It is one of the high points of my week. I am in my weekly tap class. We have completed our warm up steps and are doing short combinations. I smile at my mirrored reflection as I note that I am wearing my red Gap T shirt with “Inspi(red)” printed across its front. I have been inspired, I think, as I’ve made my living as a fiction writer with an arts practice on the side. Writing, drawing, painting. And continuing to tap. I read the word again and think, so what if I am dyslexic.

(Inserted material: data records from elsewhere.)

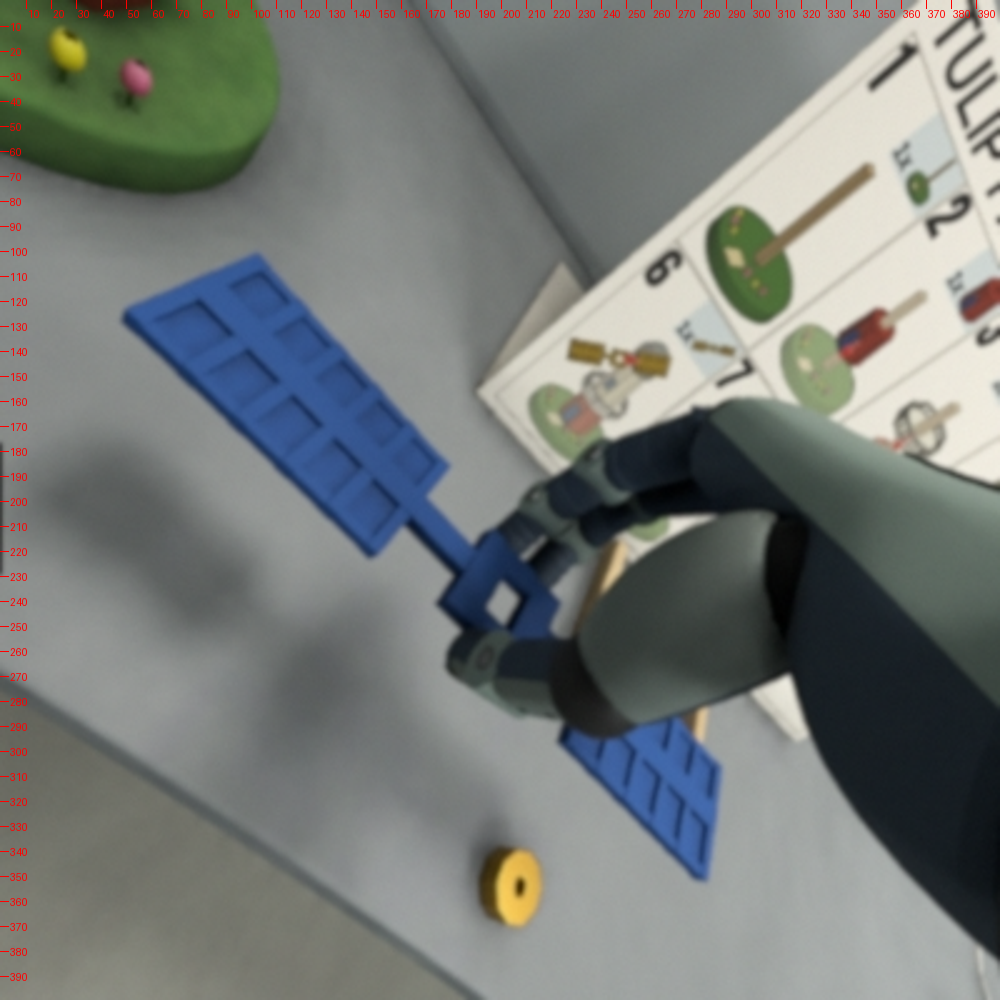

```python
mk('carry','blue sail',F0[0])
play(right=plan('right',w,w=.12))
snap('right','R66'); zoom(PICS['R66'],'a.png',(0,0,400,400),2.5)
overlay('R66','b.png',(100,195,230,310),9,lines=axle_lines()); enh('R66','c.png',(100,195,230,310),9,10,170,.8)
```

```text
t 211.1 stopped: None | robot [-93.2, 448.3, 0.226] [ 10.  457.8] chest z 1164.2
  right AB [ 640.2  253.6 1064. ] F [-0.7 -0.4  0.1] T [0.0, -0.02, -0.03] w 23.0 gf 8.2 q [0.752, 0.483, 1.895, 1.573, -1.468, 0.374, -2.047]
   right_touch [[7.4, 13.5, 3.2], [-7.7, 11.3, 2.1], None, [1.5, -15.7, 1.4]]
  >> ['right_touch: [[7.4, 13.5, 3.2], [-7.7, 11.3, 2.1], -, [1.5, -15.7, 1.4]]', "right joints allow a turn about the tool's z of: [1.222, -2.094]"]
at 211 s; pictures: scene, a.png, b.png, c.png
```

I lose my place in the sequence of cramp rolls. Something is wrong with that reflection. Should I be able to read what the T-shirt says when I am looking in a mirror? The letters and word should be reversed. Right? I am not sure. I am dyslexic and have trouble keeping such distinctions straight. The word, so easily read in the mirror, mocks me, reminding me of all the other times I am not sure what goes from left to right or right to left. Which way is north or south. Reminding me of the times I have been lost driving or walking, how I have trouble remembering how to spell words, do multiplication, learn a language other than the one I absorbed as a child. Mocking me for hearing every word in my head as I silently read.
I am distracted by these thoughts and having trouble with a simple combination of riffs. As we start a new tap sequence I feel for the shoulder seam of my shirt. It confirms that my shirt is on inside out. I cannot keep tapping. I am not doing a very good job of it any way. I leave the tap line to put my shirt on right side out. When I am back in the line I check myself in the mirror. “Inspir(red)” is now reversed. I regain my composure and complete the class.
You might wonder that I can tap dance with dancing’s continual need to keep right foot / left foot functions distinct. t was a big problem for me when I first started tapping as a six-year-old. Fortunately, my teacher - Miss Irene - noticed I was having trouble and put a ribbon on my right tap shoe. t helped tremendously.
In 2010 I added printmaking to my practice of the visual arts. I have been learning to do monotype, linocut, etching, and aquatint. All these processes require that I reverse images. If the drawing of a person is looking to the left in the etched lines of a copper plate, the person will be looking to the right in the print. A tree on the right side of the plate will print on the left side of the paper. Left is right and right is left. And as if that is not enough of a challenge for a dyslexic, printmaking involves a lot of organized, procedural thinking. Each technique has a long list of to do’s before you pull your artist’s proof of a print. Aquatint, for example, has several procedural steps involving a rosin box, a heated surface, pages of an old phone book, protective gloves, a tray of chemicals, running water, and the all important timer. For a dyslexic, printmaking presents a lot of challenges. But I love doing it. Why? I’ve wondered. Why do I like it so much when it is so challenging and there are other art processes that are procedurally so much easier and that I already know better?
Recently, going to the print shop to do aquatint on an etched copper plate, I had a light bulb moment. I love printmaking precisely because I am dyslexic. The printmaking processes with all of their detailed directions, materials, and procedures keep the deficient left side of my brain busily pre-occupied and out of the way leaving my more highly functional creative right side free to function in all its right braininess glory. And leaving me open to be inspired.
To write this blog I had to check that I assigned the correct qualities to the left and right sides of the brain. I had not. But now it’s right. Right?